新商品を売り出す その1:「商品の価値」とは?

 ものを売ることは、決して簡単なことではない。営業を経験した人であれば、身にしみていることだろう。ましてや、新しい商品やサービスを販売するとなると、その難しさは何倍にもなる。幾重にも立ちはだかる壁を崩し、やっとその向こうにあるお客様にたどり着く。一足飛びに、向こう側へ飛び越えたいところだが、そんな都合のいい方法は、そうあるものではない。

 まず最初に突き当たる壁は、その商品の価値を明確にすることだろう。そんなことは当たり前だと言われるかもしれないが、意外とこの肝心なことができていない場合が多い。

 例えば、海外の製品を販売する場合。マニュアルや製品紹介の資料を和訳し、それをそのままWebに掲載したり、お客様への説明資料として使っているケースをよく目にする。このような資料は、やたら文字が多く、専門的な用語が多用されており、わかりにくい。何が違うのか、どこが画期的なのか、じっくり読まなければ分からない。

 また、使い方や事例などが書かれていても、海外のものばかりで、それが日本の事情とかけ離れているものも多く、折角読んでもピントこないものも少なからずある。

 そもそも、そんなものを平気で製品説明資料として使っている感性が疑われる。本当に売る気があるのなら、お客様がその資料を見ただけで、「ぜひ売って下さい!」と言わせるぐらいのものを用意しようと考えるべきだろう。

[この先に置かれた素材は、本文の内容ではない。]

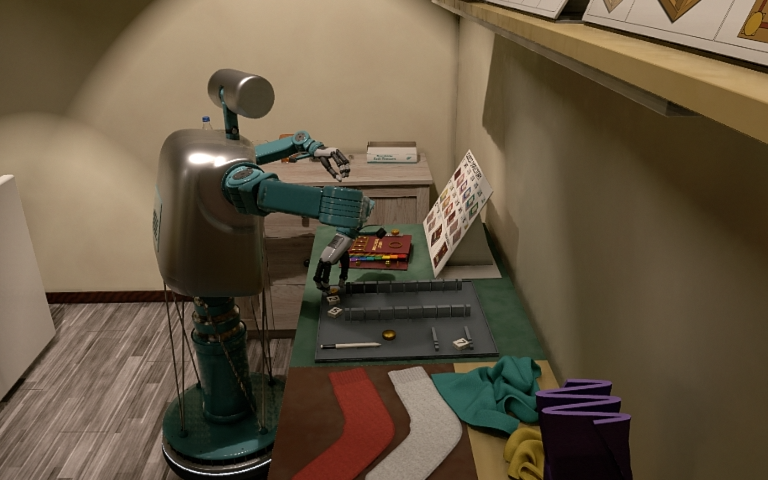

 このような資料を作るときに、まずとり組むべきことは、製品の機能や性能について深く理解することではない。この製品が解決しようとしていること、つまり、製品の目的とでも言うか、どのような価値をお客様にどどけようとしているのか。それを理解することだ。

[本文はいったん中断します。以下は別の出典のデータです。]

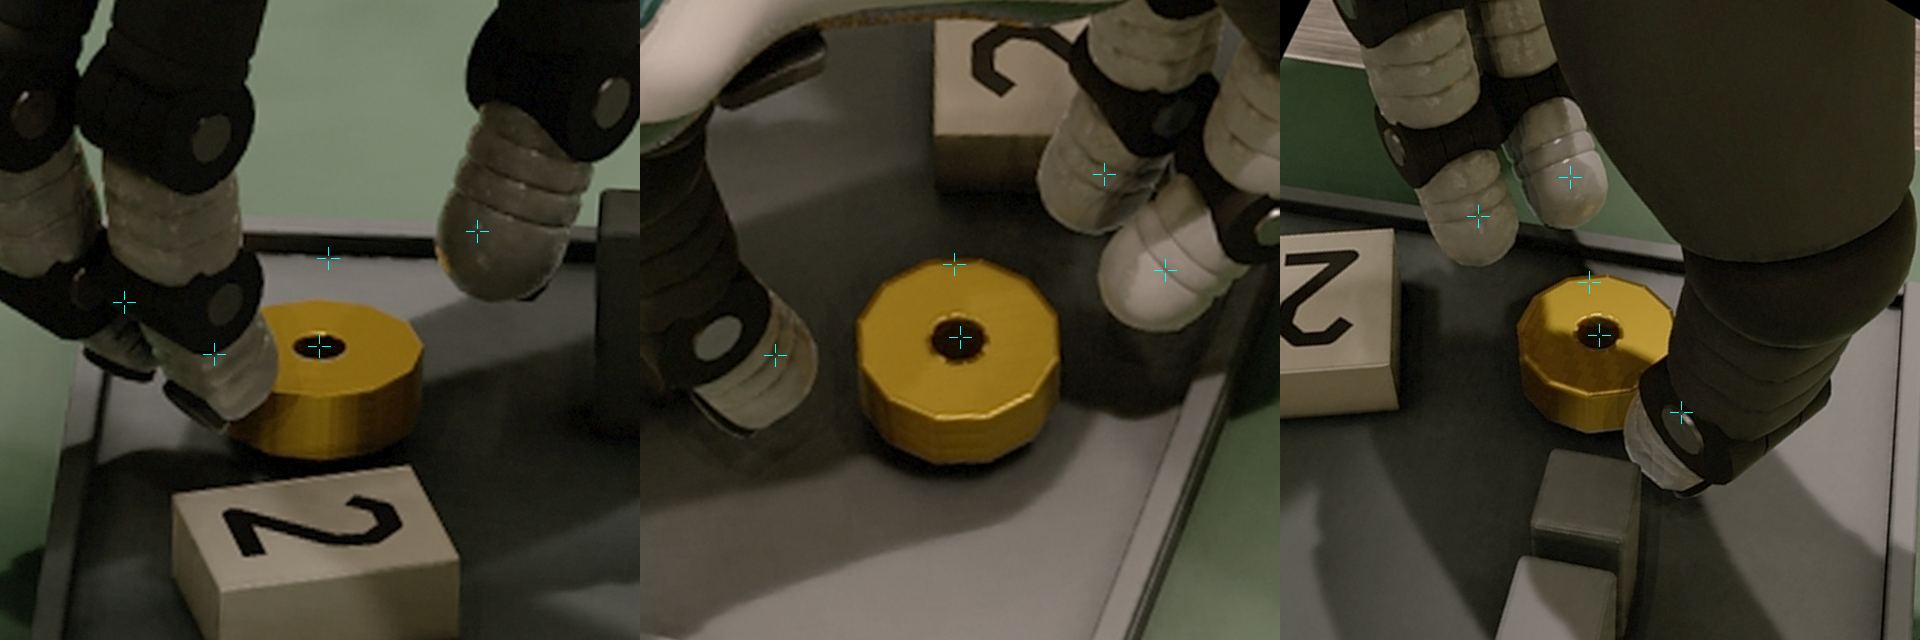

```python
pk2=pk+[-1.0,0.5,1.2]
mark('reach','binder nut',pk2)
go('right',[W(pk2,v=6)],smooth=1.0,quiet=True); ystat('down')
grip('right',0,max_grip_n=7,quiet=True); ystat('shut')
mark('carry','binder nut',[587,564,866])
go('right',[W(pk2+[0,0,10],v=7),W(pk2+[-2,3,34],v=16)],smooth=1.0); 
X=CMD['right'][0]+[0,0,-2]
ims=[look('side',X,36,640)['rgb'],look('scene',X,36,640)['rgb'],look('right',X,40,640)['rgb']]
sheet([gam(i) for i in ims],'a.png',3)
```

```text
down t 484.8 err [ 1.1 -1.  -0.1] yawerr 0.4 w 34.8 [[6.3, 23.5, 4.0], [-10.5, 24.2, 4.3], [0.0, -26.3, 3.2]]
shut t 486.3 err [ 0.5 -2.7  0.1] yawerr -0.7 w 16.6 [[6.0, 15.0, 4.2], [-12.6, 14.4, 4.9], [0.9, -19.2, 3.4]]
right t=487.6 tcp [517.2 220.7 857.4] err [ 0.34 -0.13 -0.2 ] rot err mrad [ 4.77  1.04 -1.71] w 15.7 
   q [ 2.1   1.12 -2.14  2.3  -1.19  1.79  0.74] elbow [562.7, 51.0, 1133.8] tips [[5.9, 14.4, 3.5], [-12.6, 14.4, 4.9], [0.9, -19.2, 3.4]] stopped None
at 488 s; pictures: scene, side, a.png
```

 その上で、自分の思いこみではなく、日本の実情に合わせ、お客様の現場で使われるシーンをイメージし、このような使い方なら、これだけの価値を生み出すことができる。そのひとつひとつを明らかにし、お客様が、「なるほど、このような使い方ならわが社でもありそうだ。それで、これだけの価値があるならば検討してみよう。」と思わせることだろう。

 製品紹介資料とは、そのようなことを伝えるもののことを言う。製品スペックや価格資料も必要ではある。しかし、それだけでは、お客様にほしいと思っていただくまでの道のりは遠い。

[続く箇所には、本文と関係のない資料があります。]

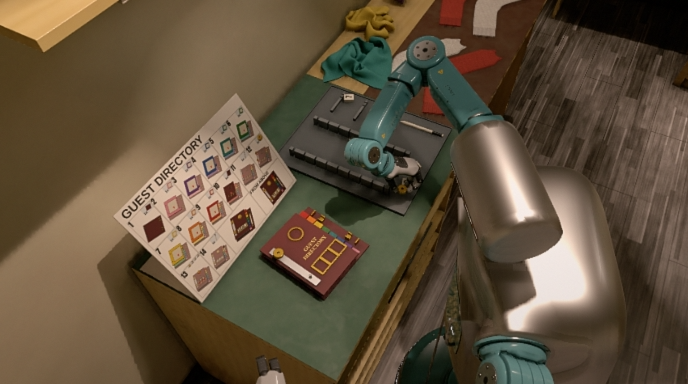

 もちろん、既に同様の商品が出回っていて、その商品のもたらす価値が広く理解されているものであれば、「価格が1/3」や「スピードが10倍」と言うだけでも、十分に価値は伝わる。しかし、新しい考え方や分野の商品となると、利用シーンや必要性の背景にある法律や制度、世の中のトレンドなどの変化と絡めて、必要性を喚起することから始めなくてはならない。知恵の使いどころだ。

 新商品の開発でも同じことだが、この商品がもたらすお客様の価値は何かを考え、仕様を絞り、作り込んでゆく。よくある「技術者の趣味」でつくられた商品は、「お客様が欲しいもの」というものが乏しく、「こんなにすごいんです」という自己満足と自慢に満ちていて、売るに売れない。機能は豊富だが、「そんなに必要ないのでもっと安くしてください」という大半のお客様の期待に沿うことができない。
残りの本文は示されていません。